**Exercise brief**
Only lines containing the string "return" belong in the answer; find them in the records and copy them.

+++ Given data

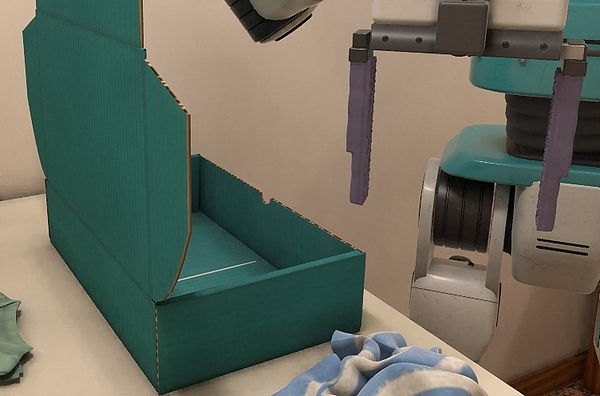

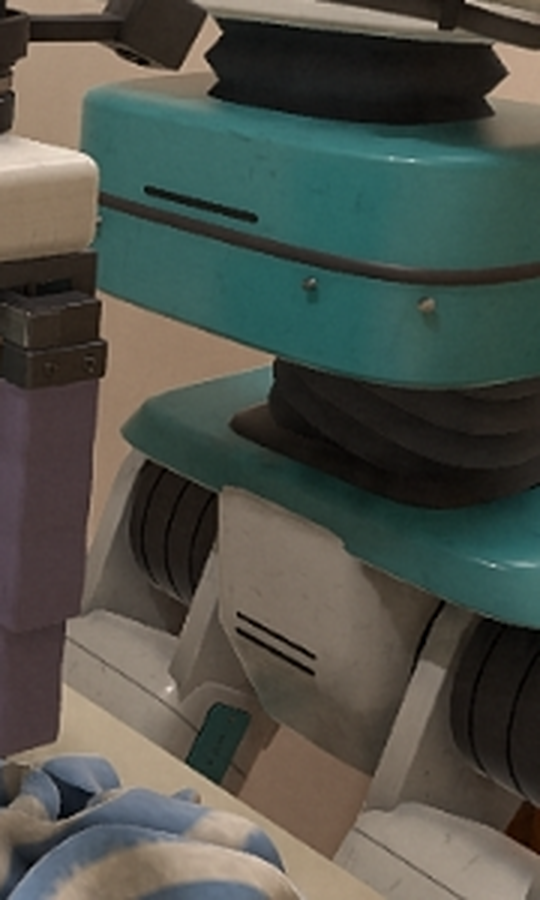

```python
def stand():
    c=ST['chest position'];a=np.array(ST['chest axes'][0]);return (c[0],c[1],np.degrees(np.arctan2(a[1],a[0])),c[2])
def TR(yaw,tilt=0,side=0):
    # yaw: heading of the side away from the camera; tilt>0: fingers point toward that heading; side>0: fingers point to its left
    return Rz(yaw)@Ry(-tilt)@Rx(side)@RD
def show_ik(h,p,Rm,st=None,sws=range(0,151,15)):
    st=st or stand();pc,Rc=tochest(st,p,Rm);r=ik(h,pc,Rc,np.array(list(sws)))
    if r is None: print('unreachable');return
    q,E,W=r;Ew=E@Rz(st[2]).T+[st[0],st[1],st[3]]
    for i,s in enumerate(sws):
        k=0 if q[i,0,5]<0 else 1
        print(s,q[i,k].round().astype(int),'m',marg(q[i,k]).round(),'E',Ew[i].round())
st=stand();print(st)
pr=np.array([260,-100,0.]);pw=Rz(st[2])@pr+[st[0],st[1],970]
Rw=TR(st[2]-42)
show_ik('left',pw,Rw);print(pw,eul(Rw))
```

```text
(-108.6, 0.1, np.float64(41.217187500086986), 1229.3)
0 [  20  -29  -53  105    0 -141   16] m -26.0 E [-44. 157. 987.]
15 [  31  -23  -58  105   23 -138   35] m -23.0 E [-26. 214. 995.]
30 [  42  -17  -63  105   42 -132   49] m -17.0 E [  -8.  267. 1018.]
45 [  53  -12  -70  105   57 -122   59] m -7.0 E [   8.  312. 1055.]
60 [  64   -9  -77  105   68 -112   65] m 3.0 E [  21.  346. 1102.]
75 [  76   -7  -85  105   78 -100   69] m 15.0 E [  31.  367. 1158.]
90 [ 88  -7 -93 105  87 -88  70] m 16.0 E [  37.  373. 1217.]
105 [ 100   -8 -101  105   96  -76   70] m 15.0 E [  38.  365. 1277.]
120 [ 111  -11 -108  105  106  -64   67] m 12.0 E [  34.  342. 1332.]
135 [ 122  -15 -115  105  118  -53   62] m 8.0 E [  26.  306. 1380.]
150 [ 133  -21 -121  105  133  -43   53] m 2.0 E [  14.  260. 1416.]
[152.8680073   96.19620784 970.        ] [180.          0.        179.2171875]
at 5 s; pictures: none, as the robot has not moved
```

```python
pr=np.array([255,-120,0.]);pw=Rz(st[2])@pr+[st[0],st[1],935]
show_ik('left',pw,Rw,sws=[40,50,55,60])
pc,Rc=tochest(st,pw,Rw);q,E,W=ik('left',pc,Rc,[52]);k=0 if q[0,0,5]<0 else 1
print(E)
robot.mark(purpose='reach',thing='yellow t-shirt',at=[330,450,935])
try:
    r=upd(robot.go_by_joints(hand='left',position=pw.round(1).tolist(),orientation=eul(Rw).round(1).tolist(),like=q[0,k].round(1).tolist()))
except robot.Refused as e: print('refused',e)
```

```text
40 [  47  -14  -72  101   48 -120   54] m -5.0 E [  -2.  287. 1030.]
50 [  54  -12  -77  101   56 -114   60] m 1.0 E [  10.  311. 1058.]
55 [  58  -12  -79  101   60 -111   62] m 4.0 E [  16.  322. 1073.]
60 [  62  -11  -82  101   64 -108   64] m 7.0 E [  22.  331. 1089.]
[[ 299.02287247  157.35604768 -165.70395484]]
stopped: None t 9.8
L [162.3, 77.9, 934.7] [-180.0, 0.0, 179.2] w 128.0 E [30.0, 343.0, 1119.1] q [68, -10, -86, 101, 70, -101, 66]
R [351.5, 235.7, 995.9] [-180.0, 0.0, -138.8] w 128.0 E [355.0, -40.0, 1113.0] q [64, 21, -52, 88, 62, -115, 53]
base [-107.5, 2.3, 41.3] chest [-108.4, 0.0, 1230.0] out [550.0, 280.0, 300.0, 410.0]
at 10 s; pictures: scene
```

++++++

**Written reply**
    c=ST['chest position'];a=np.array(ST['chest axes'][0]);return (c[0],c[1],np.degrees(np.arctan2(a[1],a[0])),c[2])
    return Rz(yaw)@Ry(-tilt)@Rx(side)@RD
    if r is None: print('unreachable');return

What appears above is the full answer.